En una noche vibrante de abril, bajo los focos del Westpark de Múnich y ante 5.000 espectadores, Pascal Schroth alzó los puños por última vez. No fue simplemente una victoria por nocaut contra el austriaco Karl Proderutti en el tercer asalto. Fue el cierre perfecto para una vida construida entre combates, resistencia y redención. Schroth se coronó por décima vez campeón mundial de kickboxing poniendo punto final a una carrera que desafió los límites físicos, emocionales y espirituales, según publicó Der Spiegel.
Nacido en uno de los distritos más empobrecidos de Alemania, Bremerhaven-Lehe, Schroth creció en un entorno hostil. Criado por una madre soltera que trabajaba como enfermera y camarera, y sometido a violencia doméstica, encontró refugio en las calles, el alcohol y el tabaco desde temprana edad.
Fue un novio estadounidense de su madre quien lo introdujo al mundo de las artes marciales, llevándolo por primera vez a un gimnasio que, según recuerda, le cautivó de inmediato.
Dejó de fumar, se trasladó a vivir con sus abuelos y entrenó sin descanso, aunque nadie creyera en su sueño de convertirse en profesional. A los 18 años no celebró su cumpleaños: prefirió encerrarse a ver combates de kickboxing.

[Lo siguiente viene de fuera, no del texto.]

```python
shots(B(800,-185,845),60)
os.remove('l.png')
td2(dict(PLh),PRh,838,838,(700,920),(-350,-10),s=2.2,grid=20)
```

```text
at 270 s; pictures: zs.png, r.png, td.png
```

Desesperado, sin estudios ni futuro, Schroth tomó una decisión radical: voló a Bangkok con sus últimos ahorros y sin billete de regreso. Vivió en condiciones precarias, mezclando huevos crudos con gaseosas ante la imposibilidad de pagar suplementos. “En algún momento los nervios mueren”, le decían los tailandeses entre risas.

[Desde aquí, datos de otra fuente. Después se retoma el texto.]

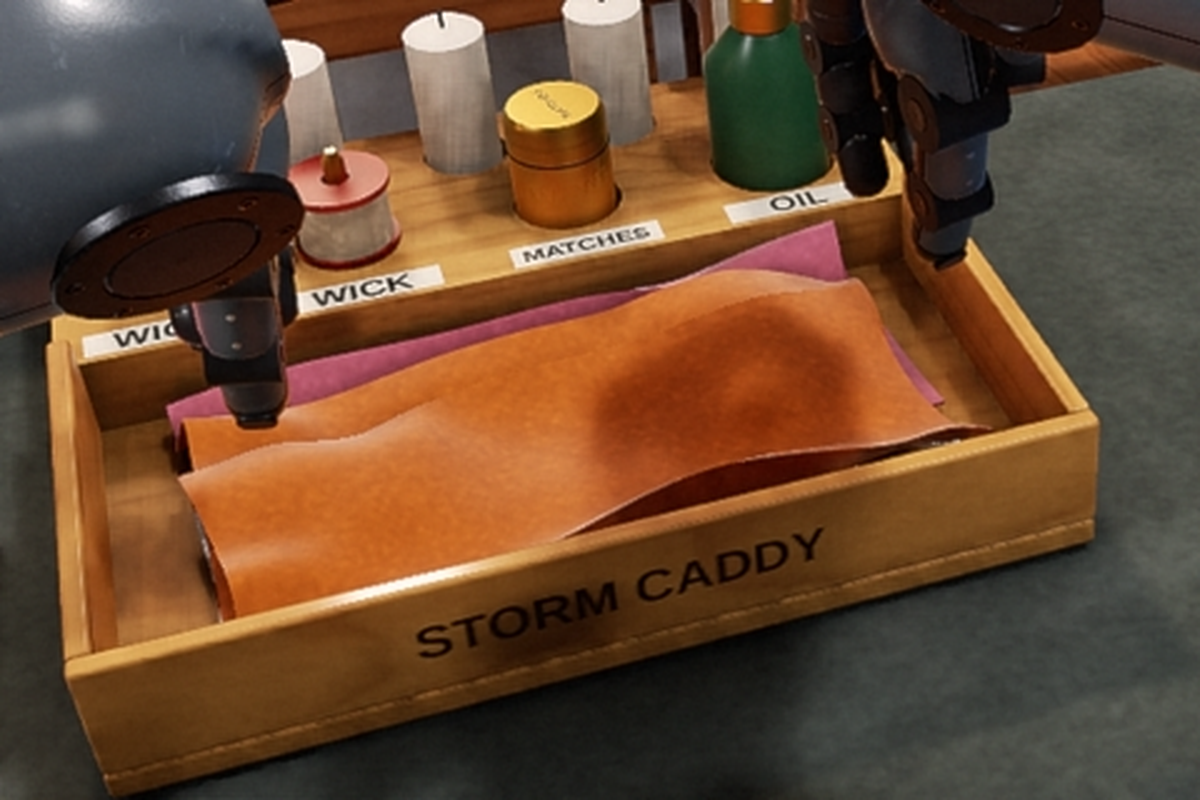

Pese a las dificultades, triunfó. Peleó por toda Asia, a menudo financiando sus propios vuelos. En 2016 ganó la Copa del Rey en Tailandia, uno de los torneos más prestigiosos del boxeo tailandés, y comenzó a ser reconocido por los taxistas de Bangkok como “el alemán”.

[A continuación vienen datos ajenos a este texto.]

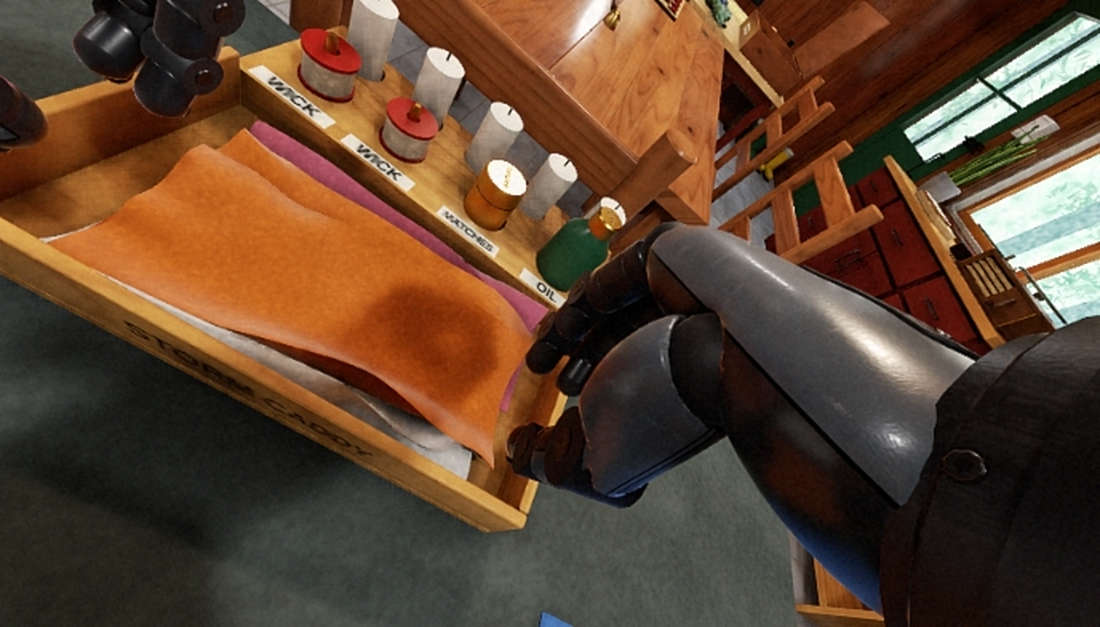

Todo cambió en octubre de 2018. Durante un combate en China, su oponente ejecutó una maniobra ilegal: lo levantó por la cintura y lo arrojó de cabeza contra el suelo. La acción, conocida como spiking, está prohibida. Schroth sintió un crujido en el cuello y quedó inmóvil. La quinta vértebra cervical estaba fracturada en dos partes. Podría haber quedado paralizado o muerto.
Pasó tres días en una cama de hospital chino sin recibir explicaciones médicas claras. Fue su esposa, Aldis, quien lo cuidó en el proceso de rehabilitación, cocinándole, duchándolo y sosteniéndolo cuando lloraba en silencio. Una campaña de recaudación online, iniciada por un amigo, le permitió cubrir los costos del tratamiento y salvar su carrera.

Decidido a no rendirse, Schroth se internó en un monasterio budista cerca de Camboya. Entregó su teléfono, se afeitó la cabeza y vistió la túnica naranja. En el silencio, dice, encontró la respuesta: “Sin luchar, no era yo mismo”. Apenas seis meses después de la lesión, volvió a entrenar.
Pese a las advertencias médicas, regresó al ring en 2019 gracias al entrenador Mladen Steko, quien organizó para él una pelea por el título mundial. Ganó. Schroth había vencido a su oponente, y a la sombra del miedo y la duda.
Tras la pandemia, se trasladó con su familia a Ko Phangan, donde construyó un campo de entrenamiento con infraestructura de primer nivel. Su esposa, Aldis, fue clave para materializar el proyecto. Schroth entrenó a actores como Benno Fürmann y raperos como Marteria, además de atletas profesionales e influencers.
Pero ser empresario, entrenador, padre y luchador comenzó a pasar factura. Exigido por la gestión del negocio y el cuidado de su familia, decidió retirarse. Su última pelea fue una especie de exorcismo simbólico: regresó a China en 2024 para cerrar el ciclo del trauma que casi lo destruye.
El 80º combate de su carrera se convirtió en un espectáculo. Schroth no dejó espacio a la especulación: ejecutó golpes certeros, desgastó a Proderutti y lo noqueó en el tercer asalto. Cuando cayó el confeti dorado, Pascal Schroth lloró sobre el hombro de su entrenador.
“Lo hice”, le dijo a su esposa por teléfono. “Vuelvo a casa”.